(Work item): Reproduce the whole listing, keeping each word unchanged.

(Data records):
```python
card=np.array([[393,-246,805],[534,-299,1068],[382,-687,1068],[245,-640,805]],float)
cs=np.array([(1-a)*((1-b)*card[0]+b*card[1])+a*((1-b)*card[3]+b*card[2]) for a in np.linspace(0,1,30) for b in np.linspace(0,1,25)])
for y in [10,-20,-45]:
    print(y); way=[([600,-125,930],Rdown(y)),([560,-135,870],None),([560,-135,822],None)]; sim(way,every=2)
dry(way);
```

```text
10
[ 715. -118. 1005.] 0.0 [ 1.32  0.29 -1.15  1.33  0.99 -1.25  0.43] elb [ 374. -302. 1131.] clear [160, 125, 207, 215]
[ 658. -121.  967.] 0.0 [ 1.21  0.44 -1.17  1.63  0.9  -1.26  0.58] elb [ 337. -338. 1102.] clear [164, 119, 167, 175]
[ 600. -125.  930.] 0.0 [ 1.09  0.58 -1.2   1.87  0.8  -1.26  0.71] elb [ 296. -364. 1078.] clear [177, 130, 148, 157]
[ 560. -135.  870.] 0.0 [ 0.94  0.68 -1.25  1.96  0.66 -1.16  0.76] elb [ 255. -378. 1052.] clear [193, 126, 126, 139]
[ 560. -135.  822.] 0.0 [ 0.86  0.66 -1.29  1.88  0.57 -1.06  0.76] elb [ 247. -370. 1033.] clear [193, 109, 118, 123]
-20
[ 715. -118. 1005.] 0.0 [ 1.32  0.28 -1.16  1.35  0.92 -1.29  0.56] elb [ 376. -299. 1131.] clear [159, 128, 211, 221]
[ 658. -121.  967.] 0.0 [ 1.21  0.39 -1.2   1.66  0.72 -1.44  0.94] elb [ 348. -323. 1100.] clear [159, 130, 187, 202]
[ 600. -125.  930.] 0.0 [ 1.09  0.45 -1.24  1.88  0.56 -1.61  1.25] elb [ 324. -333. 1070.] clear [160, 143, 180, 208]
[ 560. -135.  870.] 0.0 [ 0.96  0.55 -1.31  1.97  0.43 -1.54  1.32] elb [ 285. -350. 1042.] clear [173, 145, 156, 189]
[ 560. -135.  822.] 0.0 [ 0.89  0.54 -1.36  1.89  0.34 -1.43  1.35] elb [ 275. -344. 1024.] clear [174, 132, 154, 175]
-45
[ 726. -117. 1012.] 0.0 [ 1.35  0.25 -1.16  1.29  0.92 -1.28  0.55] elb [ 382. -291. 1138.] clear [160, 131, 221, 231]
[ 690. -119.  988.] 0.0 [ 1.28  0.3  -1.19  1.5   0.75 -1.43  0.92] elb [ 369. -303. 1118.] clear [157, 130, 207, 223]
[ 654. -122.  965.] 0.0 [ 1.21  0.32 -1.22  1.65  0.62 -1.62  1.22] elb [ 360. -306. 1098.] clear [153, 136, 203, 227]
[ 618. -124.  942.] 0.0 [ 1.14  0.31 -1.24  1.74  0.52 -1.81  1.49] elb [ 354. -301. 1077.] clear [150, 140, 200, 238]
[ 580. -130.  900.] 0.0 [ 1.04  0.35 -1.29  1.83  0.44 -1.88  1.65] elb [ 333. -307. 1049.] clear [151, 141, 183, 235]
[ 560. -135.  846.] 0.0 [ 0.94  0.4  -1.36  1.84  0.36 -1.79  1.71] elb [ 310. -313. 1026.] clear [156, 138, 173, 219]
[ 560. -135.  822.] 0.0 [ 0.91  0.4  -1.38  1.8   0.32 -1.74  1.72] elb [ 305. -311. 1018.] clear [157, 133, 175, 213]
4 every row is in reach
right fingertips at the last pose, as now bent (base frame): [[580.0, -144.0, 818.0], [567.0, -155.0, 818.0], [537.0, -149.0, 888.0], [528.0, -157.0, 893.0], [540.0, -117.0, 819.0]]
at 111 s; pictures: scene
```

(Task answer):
```python
card=np.array([[393,-246,805],[534,-299,1068],[382,-687,1068],[245,-640,805]],float)
cs=np.array([(1-a)*((1-b)*card[0]+b*card[1])+a*((1-b)*card[3]+b*card[2]) for a in np.linspace(0,1,30) for b in np.linspace(0,1,25)])
for y in [10,-20,-45]:
    print(y); way=[([600,-125,930],Rdown(y)),([560,-135,870],None),([560,-135,822],None)]; sim(way,every=2)
dry(way);
```

```text
10
[ 715. -118. 1005.] 0.0 [ 1.32  0.29 -1.15  1.33  0.99 -1.25  0.43] elb [ 374. -302. 1131.] clear [160, 125, 207, 215]
[ 658. -121.  967.] 0.0 [ 1.21  0.44 -1.17  1.63  0.9  -1.26  0.58] elb [ 337. -338. 1102.] clear [164, 119, 167, 175]
[ 600. -125.  930.] 0.0 [ 1.09  0.58 -1.2   1.87  0.8  -1.26  0.71] elb [ 296. -364. 1078.] clear [177, 130, 148, 157]
[ 560. -135.  870.] 0.0 [ 0.94  0.68 -1.25  1.96  0.66 -1.16  0.76] elb [ 255. -378. 1052.] clear [193, 126, 126, 139]
[ 560. -135.  822.] 0.0 [ 0.86  0.66 -1.29  1.88  0.57 -1.06  0.76] elb [ 247. -370. 1033.] clear [193, 109, 118, 123]
-20
[ 715. -118. 1005.] 0.0 [ 1.32  0.28 -1.16  1.35  0.92 -1.29  0.56] elb [ 376. -299. 1131.] clear [159, 128, 211, 221]
[ 658. -121.  967.] 0.0 [ 1.21  0.39 -1.2   1.66  0.72 -1.44  0.94] elb [ 348. -323. 1100.] clear [159, 130, 187, 202]
[ 600. -125.  930.] 0.0 [ 1.09  0.45 -1.24  1.88  0.56 -1.61  1.25] elb [ 324. -333. 1070.] clear [160, 143, 180, 208]
[ 560. -135.  870.] 0.0 [ 0.96  0.55 -1.31  1.97  0.43 -1.54  1.32] elb [ 285. -350. 1042.] clear [173, 145, 156, 189]
[ 560. -135.  822.] 0.0 [ 0.89  0.54 -1.36  1.89  0.34 -1.43  1.35] elb [ 275. -344. 1024.] clear [174, 132, 154, 175]
-45
[ 726. -117. 1012.] 0.0 [ 1.35  0.25 -1.16  1.29  0.92 -1.28  0.55] elb [ 382. -291. 1138.] clear [160, 131, 221, 231]
[ 690. -119.  988.] 0.0 [ 1.28  0.3  -1.19  1.5   0.75 -1.43  0.92] elb [ 369. -303. 1118.] clear [157, 130, 207, 223]
[ 654. -122.  965.] 0.0 [ 1.21  0.32 -1.22  1.65  0.62 -1.62  1.22] elb [ 360. -306. 1098.] clear [153, 136, 203, 227]
[ 618. -124.  942.] 0.0 [ 1.14  0.31 -1.24  1.74  0.52 -1.81  1.49] elb [ 354. -301. 1077.] clear [150, 140, 200, 238]
[ 580. -130.  900.] 0.0 [ 1.04  0.35 -1.29  1.83  0.44 -1.88  1.65] elb [ 333. -307. 1049.] clear [151, 141, 183, 235]
[ 560. -135.  846.] 0.0 [ 0.94  0.4  -1.36  1.84  0.36 -1.79  1.71] elb [ 310. -313. 1026.] clear [156, 138, 173, 219]
[ 560. -135.  822.] 0.0 [ 0.91  0.4  -1.38  1.8   0.32 -1.74  1.72] elb [ 305. -311. 1018.] clear [157, 133, 175, 213]
4 every row is in reach
right fingertips at the last pose, as now bent (base frame): [[580.0, -144.0, 818.0], [567.0, -155.0, 818.0], [537.0, -149.0, 888.0], [528.0, -157.0, 893.0], [540.0, -117.0, 819.0]]
at 111 s; pictures: scene
```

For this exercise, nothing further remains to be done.